Hot Chocolate & Drinking Chocolate, a Seasonal Favorite
We’ve been drinking a lot of chocolate lately. When I mean a lot I mean pounds.
Not only is it a favorite creation in the house, we’ve been trying to figure out a blend of chocolate and spices that would be a fantastic Winter time delight.
What makes a good drinking chocolate? Why not use just cocoa? How hard can a blend be? Let’s see if we can’t explore this a little and as always we’d love your input into what you find a favorite homemade chocolate concoction.
It begins with chocolate desire…
As the temperatures dip and a fire becomes regular something is missing whether it’s gooey smores or a warm beverage between your hands. We were probably nibbling on some left over truffles when it struck us to use the couverture chocolate we use everyday to make some hot chocolate.
The Chocolate Research Begins
Any quick study of the landscape of hot chocolate beverages will land you in a flurry of camps of thoughts. Use cocoa and reintroduce the fats, a lot of sugar, and some vigorous blending until reintegrated. Sounds fun? The other camp uses a variety of couverture chocolates melted into water or milk and add a bit of sugar.
We tried a few combinations of each, and even a few in the middle, and found our favorites on just the chocolate palatability to be in the solid chocolate camp. Like our truffles why should we add filler when you don’t need to? I posted our recipe from last year on Quora: What is a good recipe for hot cocoa or hot chocolate.
A few points to think on.
- Cocoa powder adds richness and intensity but not much flavor.
- Chocolate adds body, definition, and character–make sure you pick something you like to eat.
- Bittersweet will be too bitter.
- 60-70% chocolate is a great place to be.
- Liquids, the carriers of everything. Your choice here will be instrumental in your final product.
- Water adds no character and will create a rather thin product. Might also require a corn starch to thicken to your liking.
- Heavy cream is great in an espresso cup but not for really a long draught.
- Milk (2% or whole) is a great carrier but if your lactose intolerant..

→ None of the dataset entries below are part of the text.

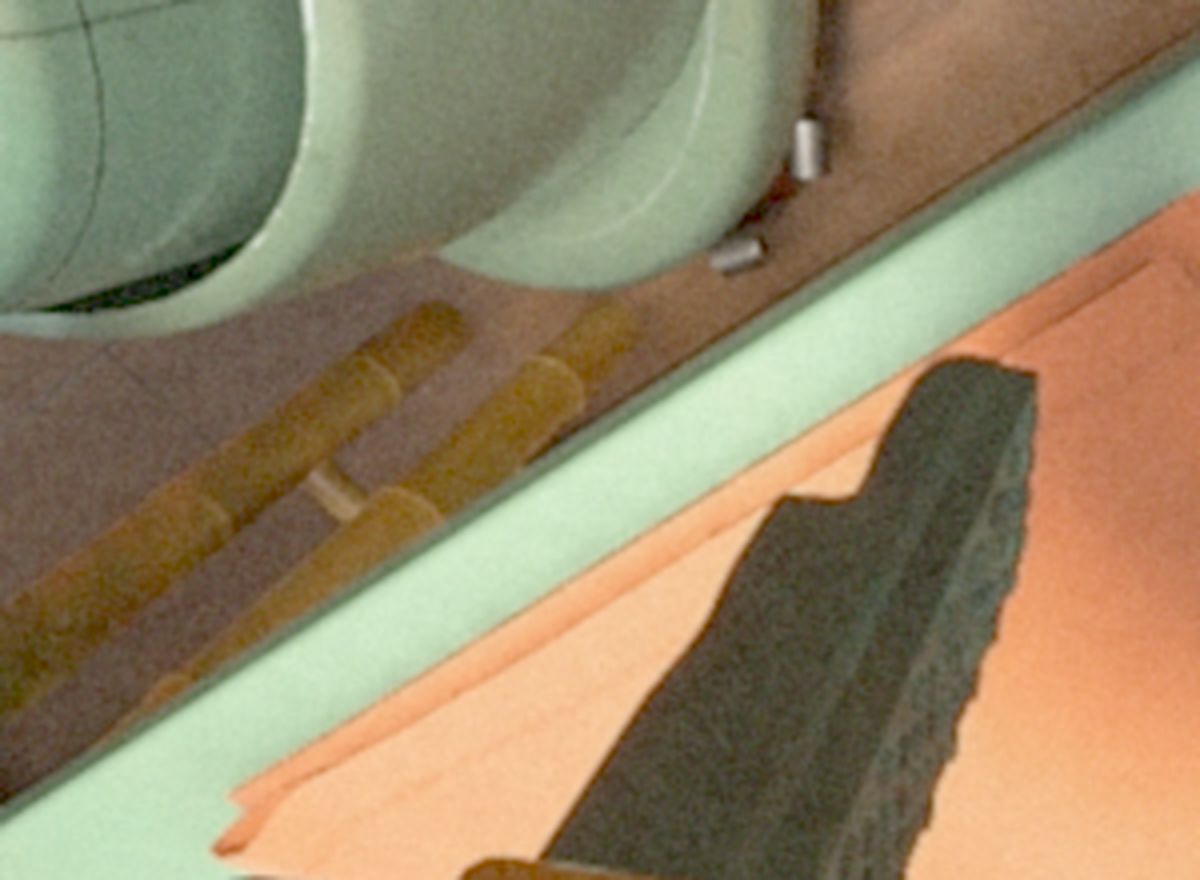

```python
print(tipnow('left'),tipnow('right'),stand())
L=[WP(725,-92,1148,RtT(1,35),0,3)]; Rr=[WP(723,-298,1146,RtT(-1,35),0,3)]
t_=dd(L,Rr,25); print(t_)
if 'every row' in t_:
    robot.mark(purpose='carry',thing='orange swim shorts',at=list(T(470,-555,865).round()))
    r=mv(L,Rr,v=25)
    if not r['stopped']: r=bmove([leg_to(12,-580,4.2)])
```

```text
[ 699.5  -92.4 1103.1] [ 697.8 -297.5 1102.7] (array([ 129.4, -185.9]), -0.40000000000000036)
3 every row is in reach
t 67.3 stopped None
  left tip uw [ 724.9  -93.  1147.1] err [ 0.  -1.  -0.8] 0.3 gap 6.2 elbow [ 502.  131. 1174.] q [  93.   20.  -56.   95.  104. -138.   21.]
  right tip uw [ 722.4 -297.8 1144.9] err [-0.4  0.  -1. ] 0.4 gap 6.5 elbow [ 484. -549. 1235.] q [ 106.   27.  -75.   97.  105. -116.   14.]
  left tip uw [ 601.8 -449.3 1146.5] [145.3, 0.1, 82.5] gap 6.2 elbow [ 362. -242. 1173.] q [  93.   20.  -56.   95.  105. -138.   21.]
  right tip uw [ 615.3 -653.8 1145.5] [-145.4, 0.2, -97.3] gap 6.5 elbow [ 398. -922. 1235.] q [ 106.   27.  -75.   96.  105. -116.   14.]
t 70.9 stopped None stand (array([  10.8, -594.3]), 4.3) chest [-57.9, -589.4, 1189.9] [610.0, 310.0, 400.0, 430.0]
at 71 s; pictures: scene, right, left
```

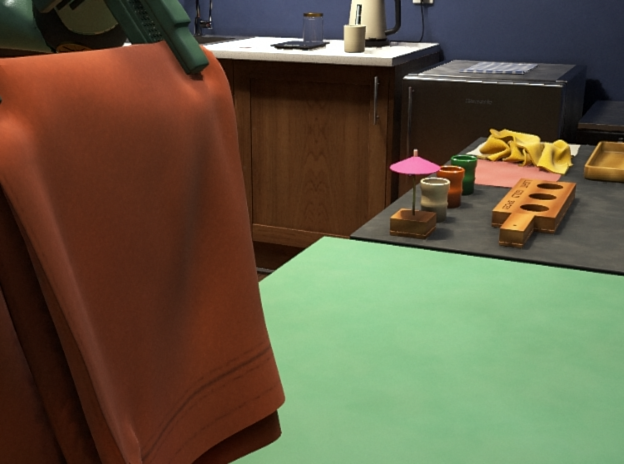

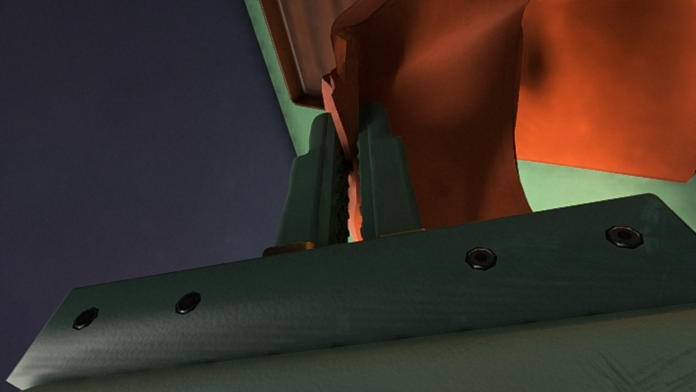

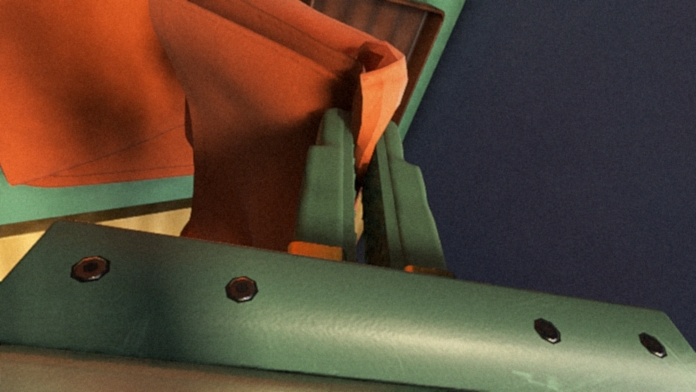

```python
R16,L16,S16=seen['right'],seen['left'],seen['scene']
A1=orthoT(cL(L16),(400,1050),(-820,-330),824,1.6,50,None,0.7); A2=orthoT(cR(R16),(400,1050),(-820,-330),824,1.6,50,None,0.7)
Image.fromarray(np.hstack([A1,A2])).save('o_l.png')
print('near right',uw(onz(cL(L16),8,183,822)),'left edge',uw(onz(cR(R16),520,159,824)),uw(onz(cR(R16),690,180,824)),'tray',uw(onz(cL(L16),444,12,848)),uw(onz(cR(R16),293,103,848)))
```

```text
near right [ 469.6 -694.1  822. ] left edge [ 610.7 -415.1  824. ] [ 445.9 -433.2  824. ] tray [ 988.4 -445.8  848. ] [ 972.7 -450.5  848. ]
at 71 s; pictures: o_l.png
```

- Almond milk, good body and carrier, little nutty taste can balance wonderfully with cacao.
- Soy, similar consistency to almond milk or 2% but the aftertaste was off-putting.
- Coconut milk/cream, lush and deep–will almost remind one of heavy cream. The flavor while nice will override subtle infusions you might try. Great for an almond joy drinking chocolate.
The Shop, The Audience
Now we have a shop and we’re no longer toting machines to markets. At our inception we wanted to do something large, like we always do. Our thoughts lingered on picking from any of our available ganaches and making that into a drinking chocolate. The logistics of that kind of idea though really weighed down getting the product out. We’re not setup like a cafe so in trials it created a lot of lag from order to delivery. We don’t want that. We want something that is good, but still convenient.
We thought some more. Who loves their drinking chocolate, what are their dietary requirements, what kind of drinking chocolate do we make, and many more.
What we came up with was something that should appease most camps and let us get this fantastic treat out.
Drinking Chocolate is Seriously Good,
and it’s Vegan Friendly
Seriously. All we are using now is 60% TCHO chocolate (the base of most of our ganaches), cocoa powder, and almond milk.
It is phenomenal.
No extra sugar. No thickeners Just a lot of chocolate, good chocolate, that thickens and coats a spoon well.
We’ll be rolling this out soon as the air is already growing chilly here in the Carolinas. This year we’re going to keep it simple since we’re still feeling it out. We plan on offering an infused version of drinking chocolate on a weekly or bi-monthly rotation.